Однажды ансамбль Бронской попал под обстрел. Артисты перебирались через Ладогу, и снаряд разорвался рядом с машиной. Всех распределили по разным грузовикам, Чесноковы оказались в одной машине с ранеными и несколькими солистками кордебалета. Причем Гликерия Васильевна села в кабину. Но обстрел еще не кончился, и по дороге рядом с грузовиком вновь разорвалась бомба. На этот раз тяжело ранило водителя.
«“Хватай руль!” – закричал он. Я схватила этот руль, туда-сюда… “Жми на педаль!” И я вывела машину на Большую землю. Вывезла всех – и раненых, и мужа с кордебалетом. Они и не знали, что шофер ранен, а машину веду я. Сеня всю дорогу развлекал кокоточек!
На берегу какой-то офицер спросил: “Кто за рулем?” – “Я”. – “Вези дальше, в госпиталь!” – “Но я же артистка”. – “Какая ты артистка?! Вези дальше”.
И я повезла. А там услышала: “Обратную ходку давай!” Я бы, конечно, дала… Но одного раза мне вполне хватило».
Когда все это выяснилось, Гликерию Богданову-Чеснокову наградили медалью «За боевые заслуги». Потом был орден Красной Звезды, медали «За оборону Ленинграда» и «За победу над Германией», два ордена Трудового Красного Знамени и еще целый ряд наград. Но почести интересовали актрису меньше всего. Она считала, что обязана быть на передовой и поднимать дух земляков в самые трагические и опасные минуты. При этом Гликерия Васильевна ни на минуту не забывала о родных. Артистов кормили в госпиталях, в частях, но она не ела, а складывала пищу в судок и несла домой, родным. Сама же порой питалась канцелярским клеем. В блокаду Гликерия Васильевна сильно подорвала здоровье, но близких все равно не спасла…

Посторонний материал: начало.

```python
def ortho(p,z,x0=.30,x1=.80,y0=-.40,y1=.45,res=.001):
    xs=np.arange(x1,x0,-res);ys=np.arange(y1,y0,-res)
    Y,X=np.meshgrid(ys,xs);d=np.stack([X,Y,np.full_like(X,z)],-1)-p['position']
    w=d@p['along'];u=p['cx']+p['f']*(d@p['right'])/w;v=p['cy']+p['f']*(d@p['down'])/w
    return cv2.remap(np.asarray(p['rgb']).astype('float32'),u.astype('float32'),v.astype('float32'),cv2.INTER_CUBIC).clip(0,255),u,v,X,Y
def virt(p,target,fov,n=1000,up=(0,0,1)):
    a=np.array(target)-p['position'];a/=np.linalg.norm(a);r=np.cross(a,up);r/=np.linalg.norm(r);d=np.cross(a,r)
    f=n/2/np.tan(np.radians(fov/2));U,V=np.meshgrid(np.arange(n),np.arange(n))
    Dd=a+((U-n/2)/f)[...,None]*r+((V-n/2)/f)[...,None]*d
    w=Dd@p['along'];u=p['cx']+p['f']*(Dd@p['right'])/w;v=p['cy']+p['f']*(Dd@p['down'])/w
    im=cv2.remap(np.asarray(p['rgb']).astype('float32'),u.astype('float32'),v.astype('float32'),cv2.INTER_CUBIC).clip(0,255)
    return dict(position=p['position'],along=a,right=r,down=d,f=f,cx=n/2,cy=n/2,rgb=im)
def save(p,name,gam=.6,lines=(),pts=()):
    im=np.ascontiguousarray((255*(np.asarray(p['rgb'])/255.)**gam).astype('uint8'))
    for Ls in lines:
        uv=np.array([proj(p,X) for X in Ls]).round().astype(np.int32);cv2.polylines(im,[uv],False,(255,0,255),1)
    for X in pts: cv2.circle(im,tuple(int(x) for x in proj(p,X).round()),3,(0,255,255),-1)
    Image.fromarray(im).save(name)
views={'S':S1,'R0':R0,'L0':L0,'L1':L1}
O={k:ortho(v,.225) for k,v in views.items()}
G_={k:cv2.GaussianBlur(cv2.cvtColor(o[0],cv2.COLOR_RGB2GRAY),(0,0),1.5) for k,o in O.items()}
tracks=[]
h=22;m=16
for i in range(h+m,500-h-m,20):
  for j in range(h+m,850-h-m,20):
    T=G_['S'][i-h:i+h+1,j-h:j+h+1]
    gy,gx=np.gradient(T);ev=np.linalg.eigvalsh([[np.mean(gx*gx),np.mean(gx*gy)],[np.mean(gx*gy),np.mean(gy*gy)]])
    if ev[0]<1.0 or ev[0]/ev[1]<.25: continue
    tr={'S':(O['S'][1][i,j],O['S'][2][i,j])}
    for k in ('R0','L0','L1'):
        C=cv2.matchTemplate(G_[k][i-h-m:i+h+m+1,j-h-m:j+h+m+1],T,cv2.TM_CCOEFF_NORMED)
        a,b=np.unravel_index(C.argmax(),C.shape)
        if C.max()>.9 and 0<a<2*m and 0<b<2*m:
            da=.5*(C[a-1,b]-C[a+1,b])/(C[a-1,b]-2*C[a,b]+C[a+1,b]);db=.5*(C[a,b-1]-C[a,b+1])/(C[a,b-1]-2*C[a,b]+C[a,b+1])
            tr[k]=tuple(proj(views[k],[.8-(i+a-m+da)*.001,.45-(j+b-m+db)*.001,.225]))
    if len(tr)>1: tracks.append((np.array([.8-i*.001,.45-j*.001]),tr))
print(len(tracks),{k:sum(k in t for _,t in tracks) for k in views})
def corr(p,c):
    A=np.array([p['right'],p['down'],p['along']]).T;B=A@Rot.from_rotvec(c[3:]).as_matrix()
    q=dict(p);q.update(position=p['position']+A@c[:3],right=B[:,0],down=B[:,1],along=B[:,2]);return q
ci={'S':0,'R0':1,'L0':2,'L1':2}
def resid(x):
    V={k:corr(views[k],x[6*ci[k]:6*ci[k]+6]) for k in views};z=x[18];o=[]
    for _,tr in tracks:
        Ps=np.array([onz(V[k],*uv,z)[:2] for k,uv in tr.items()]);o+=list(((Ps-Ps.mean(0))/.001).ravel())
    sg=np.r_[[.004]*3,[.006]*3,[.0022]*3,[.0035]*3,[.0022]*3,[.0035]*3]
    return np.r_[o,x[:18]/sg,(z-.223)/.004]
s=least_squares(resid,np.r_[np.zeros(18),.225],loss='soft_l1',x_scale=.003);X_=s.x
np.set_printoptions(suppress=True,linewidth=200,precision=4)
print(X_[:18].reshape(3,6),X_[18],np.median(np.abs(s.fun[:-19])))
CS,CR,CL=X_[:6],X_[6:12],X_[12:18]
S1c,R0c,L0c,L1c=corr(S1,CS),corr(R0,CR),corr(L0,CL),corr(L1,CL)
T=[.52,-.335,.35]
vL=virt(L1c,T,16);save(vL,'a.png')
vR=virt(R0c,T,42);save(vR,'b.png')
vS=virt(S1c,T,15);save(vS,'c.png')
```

«Мы не ожидали, что будет такой голод. Обе семьи, и Богдановых, и Чесноковых, не могли уехать по разным причинам. Одна из них – старые родители. Сели и решили: выживем так выживем, умрем так умрем…» – вспоминала Гликерия Васильевна.
Каждое утро актриса уходила из дома на сборный пункт, и каждый вечер ее мама спускалась ко входу в подъезд, садилась на стул и смотрела в проулок. По силуэту узнавала возвращающуюся Гликерию. А дома уже был накрыт стол – сервирован пустыми тарелками, чашками, стоял чайник с кипятком, лежали сухарики – чтобы все было, как в мирное время, чтобы не утратились традиции, чтобы не угасала воля к жизни.
Однажды артисты не могли выбраться из Ораниенбаума целую неделю. В дом попала бомба, прямо в блок, где была кухня. Мама находилась именно там. Стены остались, даже окна не все были выбиты, и стул у подъезда стоял, как прежде. А внутри – ничего.
Вскоре умер Сеня. Сразу после Победы.
«Блокада его догнала… Уже в Ленинград привозили продукты, было сгущенное молоко. И я, как сумасшедшая, – по концертам, подработкам, не боялась руки испачкать – грузила, разбирала. Было все, что нужно. А он очень тяжело болел, мучился с желудком. И на моих руках угас».
У Гликерии Васильевны осталась только работа. В ее жизни вновь появился Ленинградский театр музыкальной комедии. Теперь уже навсегда. Она сразу же стала играть много и с большим успехом, блистая в опереттах Легара, Кальмана, Штрауса, Дунаевского, Милютина. Город, переживший блокаду, истосковался по спектаклям, а уж по таким светлым, как оперетта, – тем более. «Я всё сыграла. Всё, что шло в театре. Я играла день, играла ночь, играла день и снова ночь, и детские утренники, и замены… Заменяла всех! А приходила домой и заставляла себя не рыдать. Ну, одна я. Одна! Я, Бог и театр!»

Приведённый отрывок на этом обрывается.